Bende durum böyleyken Beren'in de benden farkı yok tabi,o da aynen benim yaşadıklarımı yaşıyor. Aynı izinleri alamıyor, aynı özgürlüğe sahip olamıyor. Bizde buluşabilmek dışarı çıkabilmek için mecburen bir yalan uydurduk ve ailelerimize yaz stajımız var dedik. Vallahi yatacak yerimiz yok ama Allah'ım sen bizi affet başka çaremiz yok çünkü.

 Yalanımızı inandırıcı kılmak adına sabahtan buluşup sahilde saatlerce oturup ders çalışıyoruz bazen de İstanbul'da daha önce görmediğimiz gezmediğimiz ya da önceden gidip gezdiğimiz ama doyamadığımız yerlere gidiyoruz. Staj saatine göre de eve dönüyoruz.

Yalana ayak uydurarak sabahtan evden çıkıp Beren'le her zaman buluştuğumuz otobüs durağına gittim. Bugün birkaç hastaneye gidecektik yine,olmayacağını bile bile sırf vicdanımızı rahatlatmak için gidecektik.

Durağa gidince Beren'in henüz gelmediğini gördüm ve gölge bir köşeye geçip beklemeye başladım. Sözleştiğimiz saat dokuzdu ama saat dokuz buçuk olmasına rağmen Beren hala ortalıkta yoktu. Birkaç kere aramıştım ama telefonu hep kapalıydı ki Beren'in telefonu hiç kapalı olmazdı. İyiden iyiye korkmaya başlamıştım. Durağın çevresinde bir oraya bir buraya gidip duruyordum. Saat on olmuştu. Artık neredeyse kafayı yiyecektim. Ailesi staja gittiğini sandığı için evden erken çıkmak zorunda bu yüzden evden geç çıkma ihtimali yok zaten evden geç çıkacak olsa da bana haber verirdi. 

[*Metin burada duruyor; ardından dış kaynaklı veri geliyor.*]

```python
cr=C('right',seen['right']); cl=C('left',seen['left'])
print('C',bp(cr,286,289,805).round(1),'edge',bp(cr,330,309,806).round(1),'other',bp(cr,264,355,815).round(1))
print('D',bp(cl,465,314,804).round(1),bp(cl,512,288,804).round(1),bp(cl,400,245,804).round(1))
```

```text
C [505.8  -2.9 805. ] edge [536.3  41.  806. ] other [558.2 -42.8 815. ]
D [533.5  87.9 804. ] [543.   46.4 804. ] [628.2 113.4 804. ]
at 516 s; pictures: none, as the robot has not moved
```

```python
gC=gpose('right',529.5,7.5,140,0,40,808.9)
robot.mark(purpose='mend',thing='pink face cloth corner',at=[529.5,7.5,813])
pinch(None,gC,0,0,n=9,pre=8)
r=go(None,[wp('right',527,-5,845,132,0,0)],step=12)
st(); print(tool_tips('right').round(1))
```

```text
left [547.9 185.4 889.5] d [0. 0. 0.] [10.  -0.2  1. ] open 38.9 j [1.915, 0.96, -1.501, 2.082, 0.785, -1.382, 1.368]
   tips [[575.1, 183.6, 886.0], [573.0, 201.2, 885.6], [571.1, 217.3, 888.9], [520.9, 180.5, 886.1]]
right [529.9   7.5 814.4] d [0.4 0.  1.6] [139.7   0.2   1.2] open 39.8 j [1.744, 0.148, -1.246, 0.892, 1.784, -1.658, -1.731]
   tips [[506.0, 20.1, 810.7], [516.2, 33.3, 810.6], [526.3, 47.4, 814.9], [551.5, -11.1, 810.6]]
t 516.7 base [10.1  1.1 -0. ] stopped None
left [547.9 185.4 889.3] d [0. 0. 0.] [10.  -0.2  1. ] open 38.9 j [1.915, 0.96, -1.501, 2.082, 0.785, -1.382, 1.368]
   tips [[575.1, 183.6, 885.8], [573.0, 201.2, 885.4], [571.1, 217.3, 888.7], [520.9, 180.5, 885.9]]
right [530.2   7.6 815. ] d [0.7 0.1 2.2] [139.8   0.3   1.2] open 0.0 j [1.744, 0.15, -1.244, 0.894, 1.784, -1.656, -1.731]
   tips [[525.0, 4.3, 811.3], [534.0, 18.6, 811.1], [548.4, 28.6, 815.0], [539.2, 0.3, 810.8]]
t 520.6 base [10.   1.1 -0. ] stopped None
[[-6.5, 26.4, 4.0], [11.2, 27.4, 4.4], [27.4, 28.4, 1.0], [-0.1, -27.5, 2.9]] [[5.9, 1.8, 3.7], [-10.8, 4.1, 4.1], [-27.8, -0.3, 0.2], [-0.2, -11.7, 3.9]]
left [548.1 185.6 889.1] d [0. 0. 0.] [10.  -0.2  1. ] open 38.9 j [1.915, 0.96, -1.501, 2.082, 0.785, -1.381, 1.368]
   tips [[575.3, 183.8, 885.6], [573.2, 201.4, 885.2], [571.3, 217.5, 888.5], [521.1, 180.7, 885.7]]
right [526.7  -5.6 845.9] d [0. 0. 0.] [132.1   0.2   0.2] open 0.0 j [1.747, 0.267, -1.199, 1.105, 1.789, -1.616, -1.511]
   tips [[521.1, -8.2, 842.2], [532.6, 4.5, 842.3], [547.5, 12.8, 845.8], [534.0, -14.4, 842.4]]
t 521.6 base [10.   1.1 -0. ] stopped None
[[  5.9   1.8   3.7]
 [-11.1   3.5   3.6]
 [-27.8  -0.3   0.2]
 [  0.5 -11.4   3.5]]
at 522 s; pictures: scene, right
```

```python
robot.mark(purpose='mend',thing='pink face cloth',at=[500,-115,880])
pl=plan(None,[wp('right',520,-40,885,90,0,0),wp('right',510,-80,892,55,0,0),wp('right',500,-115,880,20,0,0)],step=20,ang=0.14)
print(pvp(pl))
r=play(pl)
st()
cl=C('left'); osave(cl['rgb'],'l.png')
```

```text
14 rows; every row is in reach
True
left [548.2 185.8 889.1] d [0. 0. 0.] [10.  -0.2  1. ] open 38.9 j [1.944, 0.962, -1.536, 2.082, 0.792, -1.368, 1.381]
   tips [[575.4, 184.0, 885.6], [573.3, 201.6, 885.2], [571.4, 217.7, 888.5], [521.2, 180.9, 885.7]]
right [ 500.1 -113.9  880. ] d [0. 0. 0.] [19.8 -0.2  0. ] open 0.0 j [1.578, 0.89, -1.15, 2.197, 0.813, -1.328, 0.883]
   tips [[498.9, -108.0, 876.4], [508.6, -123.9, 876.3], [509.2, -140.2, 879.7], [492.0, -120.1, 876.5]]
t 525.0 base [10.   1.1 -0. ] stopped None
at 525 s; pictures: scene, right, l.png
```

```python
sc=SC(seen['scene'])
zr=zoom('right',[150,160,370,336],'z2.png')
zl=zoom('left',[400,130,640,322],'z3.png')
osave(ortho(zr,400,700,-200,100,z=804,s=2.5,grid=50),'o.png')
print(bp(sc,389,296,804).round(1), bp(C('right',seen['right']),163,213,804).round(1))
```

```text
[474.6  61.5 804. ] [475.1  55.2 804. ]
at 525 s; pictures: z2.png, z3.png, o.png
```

Marketten yarım saat önce aldığım sigaradan kuytu bir köşede bir dal daha yaktım. Başına kötü bir şey gelmesinden korkmaya başlamıştım. Beren öyle çıtkırıldım naif kızlardan değil. Oturduğu mahalle tekin bir yer değil, mesela her köşe başında mutlaka bir torbacı var ama kolay kolay biri ona bir şey yapamaz. Kendini ezdirecek bir kız değil. Kalın duvarları olan,asi ve çevresindeki erkekleri kendinden uzak tutmak istercesine yaptığı erkeksi hareketlerle insanların kolay kolay yaklaşamayacağı bir kız ama İstanbul işte neler olmuyor ki?

Endişeyle bunları düşünüp sigaramı içerken bir yandan da Beren belki gelmiştir diye etrafıma bakıyordum. Etrafıma göz gezdirirken birden spor giyimli iki adamın çaktırmadan bana baktığını gördüm. İkisinde de siyah camlı güneş gözlükleri vardı. Biri sağ tarafımda 200 metre kadar uzağımda biri sol tarafımda 300 metre kadar uzağımda bana kaçamak bakışlar atıyorlardı. Güneş gözlükleri yüzünden tam olarak anlamıyordum nereye baktıklarını ama yönleri bana doğruydu.

 Ben de duvara yaslanmış insanların pek geçmediği bir köşede sigaramdan son nefesimi çekerken adamlara daha dikkatli bakmaya başladım. Bana doğru bakmaya devam ettiklerini görünce istemsizce etrafıma bakındım. Giyinişim çok sadeydi bana beğeniyle bakıyor olamazlardı zaten yaşları da benden baya büyüktü. 

Adamlara kaçamak bakışlar atıp ne olduğunu anlamaya çalışırken adamların giyinişlerinin, duruşlarının, hareketlerinin birbirine çok benzediğini fark ettim. Hiç birbirlerine bakmıyorlardı ama bu adamlar sanki birbirlerini tanıyorlardı. Çok tedirgin olmuştum. Artık Beren için endişelenmekten ve adamlar yüzünden korkmaktan ağlayacak kıvama gelmiştim.